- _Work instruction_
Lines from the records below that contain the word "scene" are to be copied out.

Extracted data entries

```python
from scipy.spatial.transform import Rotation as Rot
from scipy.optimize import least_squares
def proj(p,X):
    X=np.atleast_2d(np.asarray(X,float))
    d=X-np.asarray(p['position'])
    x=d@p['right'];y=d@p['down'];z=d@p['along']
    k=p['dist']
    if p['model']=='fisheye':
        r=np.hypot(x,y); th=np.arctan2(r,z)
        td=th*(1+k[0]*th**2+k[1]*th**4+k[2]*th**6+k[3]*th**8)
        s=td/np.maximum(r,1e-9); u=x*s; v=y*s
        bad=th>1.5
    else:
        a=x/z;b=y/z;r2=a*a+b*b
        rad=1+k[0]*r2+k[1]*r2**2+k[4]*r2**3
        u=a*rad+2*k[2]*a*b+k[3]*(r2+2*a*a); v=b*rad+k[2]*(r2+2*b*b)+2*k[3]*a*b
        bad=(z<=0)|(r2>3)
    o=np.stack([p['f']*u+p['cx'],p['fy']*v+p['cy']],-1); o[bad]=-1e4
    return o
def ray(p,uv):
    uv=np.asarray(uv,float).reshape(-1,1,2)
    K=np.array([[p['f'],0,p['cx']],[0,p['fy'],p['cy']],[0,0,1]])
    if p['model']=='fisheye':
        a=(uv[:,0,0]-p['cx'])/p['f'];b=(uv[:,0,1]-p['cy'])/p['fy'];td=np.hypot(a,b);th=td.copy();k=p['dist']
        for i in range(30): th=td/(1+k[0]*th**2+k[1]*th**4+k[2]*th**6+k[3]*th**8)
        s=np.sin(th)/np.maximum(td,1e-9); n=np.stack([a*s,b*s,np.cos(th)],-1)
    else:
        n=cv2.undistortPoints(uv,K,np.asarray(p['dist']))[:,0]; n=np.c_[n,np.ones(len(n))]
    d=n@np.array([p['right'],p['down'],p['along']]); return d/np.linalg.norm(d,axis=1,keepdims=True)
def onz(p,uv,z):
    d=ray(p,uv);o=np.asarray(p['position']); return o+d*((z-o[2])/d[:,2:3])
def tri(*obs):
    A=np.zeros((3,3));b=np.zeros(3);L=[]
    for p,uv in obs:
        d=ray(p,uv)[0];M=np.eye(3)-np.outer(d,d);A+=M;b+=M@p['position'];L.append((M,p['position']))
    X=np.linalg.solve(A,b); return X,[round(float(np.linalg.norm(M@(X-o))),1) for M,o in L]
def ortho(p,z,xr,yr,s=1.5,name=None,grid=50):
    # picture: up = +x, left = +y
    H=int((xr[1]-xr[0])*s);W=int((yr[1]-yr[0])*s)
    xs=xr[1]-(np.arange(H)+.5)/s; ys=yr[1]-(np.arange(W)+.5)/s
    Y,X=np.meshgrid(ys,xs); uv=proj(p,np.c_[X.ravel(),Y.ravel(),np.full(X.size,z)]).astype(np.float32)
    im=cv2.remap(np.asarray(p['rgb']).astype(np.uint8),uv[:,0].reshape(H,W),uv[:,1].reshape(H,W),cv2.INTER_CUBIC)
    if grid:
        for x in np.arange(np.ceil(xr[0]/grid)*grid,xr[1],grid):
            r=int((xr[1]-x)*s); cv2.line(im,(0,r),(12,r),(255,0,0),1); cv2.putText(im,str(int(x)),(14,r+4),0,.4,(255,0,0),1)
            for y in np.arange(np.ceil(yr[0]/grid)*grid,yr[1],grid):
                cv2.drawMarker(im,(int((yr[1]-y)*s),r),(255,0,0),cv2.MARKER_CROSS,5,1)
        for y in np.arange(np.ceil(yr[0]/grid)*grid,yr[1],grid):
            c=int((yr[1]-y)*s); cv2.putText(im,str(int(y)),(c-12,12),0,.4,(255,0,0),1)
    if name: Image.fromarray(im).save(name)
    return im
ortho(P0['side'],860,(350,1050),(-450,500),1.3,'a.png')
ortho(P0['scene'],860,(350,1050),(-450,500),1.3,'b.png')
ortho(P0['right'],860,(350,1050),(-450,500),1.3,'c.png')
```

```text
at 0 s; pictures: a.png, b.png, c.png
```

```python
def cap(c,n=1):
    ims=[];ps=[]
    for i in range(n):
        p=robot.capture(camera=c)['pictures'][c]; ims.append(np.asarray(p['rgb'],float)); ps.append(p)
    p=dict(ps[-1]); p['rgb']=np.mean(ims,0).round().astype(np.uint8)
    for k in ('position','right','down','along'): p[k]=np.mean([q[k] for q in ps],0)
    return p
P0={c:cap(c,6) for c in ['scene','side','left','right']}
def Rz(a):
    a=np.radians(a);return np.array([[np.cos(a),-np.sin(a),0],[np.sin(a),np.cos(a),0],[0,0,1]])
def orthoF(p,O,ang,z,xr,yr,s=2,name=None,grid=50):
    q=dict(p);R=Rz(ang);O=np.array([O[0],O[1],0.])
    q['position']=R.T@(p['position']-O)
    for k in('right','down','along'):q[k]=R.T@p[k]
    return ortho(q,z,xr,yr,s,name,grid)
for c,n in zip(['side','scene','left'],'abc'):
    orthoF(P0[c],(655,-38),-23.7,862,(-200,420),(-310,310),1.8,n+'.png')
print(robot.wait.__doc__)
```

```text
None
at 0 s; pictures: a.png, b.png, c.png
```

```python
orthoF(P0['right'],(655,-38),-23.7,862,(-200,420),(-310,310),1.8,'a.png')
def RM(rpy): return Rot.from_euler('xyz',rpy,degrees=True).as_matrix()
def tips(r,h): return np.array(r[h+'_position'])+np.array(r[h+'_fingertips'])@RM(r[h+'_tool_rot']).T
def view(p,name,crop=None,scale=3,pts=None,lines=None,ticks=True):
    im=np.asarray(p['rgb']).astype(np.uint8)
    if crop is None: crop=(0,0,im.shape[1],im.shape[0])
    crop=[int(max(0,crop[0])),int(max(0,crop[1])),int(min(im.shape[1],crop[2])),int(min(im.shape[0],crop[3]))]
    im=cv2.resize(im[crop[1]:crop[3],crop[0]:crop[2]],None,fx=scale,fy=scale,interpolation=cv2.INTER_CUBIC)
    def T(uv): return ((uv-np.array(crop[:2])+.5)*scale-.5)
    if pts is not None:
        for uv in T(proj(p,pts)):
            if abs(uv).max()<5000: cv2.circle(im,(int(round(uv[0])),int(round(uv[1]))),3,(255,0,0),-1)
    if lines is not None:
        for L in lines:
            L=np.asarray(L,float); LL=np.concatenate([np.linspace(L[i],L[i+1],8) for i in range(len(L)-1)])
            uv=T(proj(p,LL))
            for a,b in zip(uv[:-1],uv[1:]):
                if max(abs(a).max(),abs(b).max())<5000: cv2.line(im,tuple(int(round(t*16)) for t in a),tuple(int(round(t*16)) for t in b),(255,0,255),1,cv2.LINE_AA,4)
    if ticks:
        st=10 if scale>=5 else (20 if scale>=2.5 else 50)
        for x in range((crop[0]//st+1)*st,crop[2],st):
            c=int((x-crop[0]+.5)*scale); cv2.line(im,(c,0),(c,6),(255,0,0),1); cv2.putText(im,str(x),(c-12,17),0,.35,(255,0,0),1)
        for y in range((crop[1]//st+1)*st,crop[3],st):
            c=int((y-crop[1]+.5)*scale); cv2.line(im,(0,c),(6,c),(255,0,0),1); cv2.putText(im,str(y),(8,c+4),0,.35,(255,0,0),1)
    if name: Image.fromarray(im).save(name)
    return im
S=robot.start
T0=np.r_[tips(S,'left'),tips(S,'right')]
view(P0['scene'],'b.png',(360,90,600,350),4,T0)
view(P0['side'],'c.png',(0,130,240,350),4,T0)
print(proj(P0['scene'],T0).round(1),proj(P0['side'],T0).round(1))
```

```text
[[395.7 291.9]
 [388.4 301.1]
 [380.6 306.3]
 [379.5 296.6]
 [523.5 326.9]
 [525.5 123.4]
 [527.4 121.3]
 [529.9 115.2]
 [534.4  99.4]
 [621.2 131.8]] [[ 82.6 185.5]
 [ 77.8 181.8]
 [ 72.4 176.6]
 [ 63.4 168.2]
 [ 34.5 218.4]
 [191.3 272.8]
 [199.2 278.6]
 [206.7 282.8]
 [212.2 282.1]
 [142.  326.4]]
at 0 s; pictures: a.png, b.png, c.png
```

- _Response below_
ortho(P0['scene'],860,(350,1050),(-450,500),1.3,'b.png')
P0={c:cap(c,6) for c in ['scene','side','left','right']}
for c,n in zip(['side','scene','left'],'abc'):
view(P0['scene'],'b.png',(360,90,600,350),4,T0)
print(proj(P0['scene'],T0).round(1),proj(P0['side'],T0).round(1))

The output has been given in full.